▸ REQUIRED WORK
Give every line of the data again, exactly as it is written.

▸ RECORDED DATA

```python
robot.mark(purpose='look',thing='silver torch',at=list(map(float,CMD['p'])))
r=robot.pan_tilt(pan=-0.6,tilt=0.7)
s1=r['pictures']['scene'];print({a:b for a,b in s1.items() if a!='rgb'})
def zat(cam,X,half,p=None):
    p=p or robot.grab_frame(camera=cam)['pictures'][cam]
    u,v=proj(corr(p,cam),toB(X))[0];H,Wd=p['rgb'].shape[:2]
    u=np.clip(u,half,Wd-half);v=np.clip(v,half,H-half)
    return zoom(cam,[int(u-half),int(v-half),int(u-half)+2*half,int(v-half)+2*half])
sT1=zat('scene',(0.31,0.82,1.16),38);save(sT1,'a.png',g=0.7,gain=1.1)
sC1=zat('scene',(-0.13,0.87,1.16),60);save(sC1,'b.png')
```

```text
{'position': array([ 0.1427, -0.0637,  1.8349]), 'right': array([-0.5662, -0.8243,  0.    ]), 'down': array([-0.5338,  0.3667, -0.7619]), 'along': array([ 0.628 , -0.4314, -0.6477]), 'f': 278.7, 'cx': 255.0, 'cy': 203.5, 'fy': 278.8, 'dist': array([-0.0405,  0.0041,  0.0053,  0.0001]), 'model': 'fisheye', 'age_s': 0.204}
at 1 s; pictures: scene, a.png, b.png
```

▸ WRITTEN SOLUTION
```python
robot.mark(purpose='look',thing='silver torch',at=list(map(float,CMD['p'])))
r=robot.pan_tilt(pan=-0.6,tilt=0.7)
s1=r['pictures']['scene'];print({a:b for a,b in s1.items() if a!='rgb'})
def zat(cam,X,half,p=None):
    p=p or robot.grab_frame(camera=cam)['pictures'][cam]
    u,v=proj(corr(p,cam),toB(X))[0];H,Wd=p['rgb'].shape[:2]
    u=np.clip(u,half,Wd-half);v=np.clip(v,half,H-half)
    return zoom(cam,[int(u-half),int(v-half),int(u-half)+2*half,int(v-half)+2*half])
sT1=zat('scene',(0.31,0.82,1.16),38);save(sT1,'a.png',g=0.7,gain=1.1)
sC1=zat('scene',(-0.13,0.87,1.16),60);save(sC1,'b.png')
```

```text
{'position': array([ 0.1427, -0.0637,  1.8349]), 'right': array([-0.5662, -0.8243,  0.    ]), 'down': array([-0.5338,  0.3667, -0.7619]), 'along': array([ 0.628 , -0.4314, -0.6477]), 'f': 278.7, 'cx': 255.0, 'cy': 203.5, 'fy': 278.8, 'dist': array([-0.0405,  0.0041,  0.0053,  0.0001]), 'model': 'fisheye', 'age_s': 0.204}
at 1 s; pictures: scene, a.png, b.png
```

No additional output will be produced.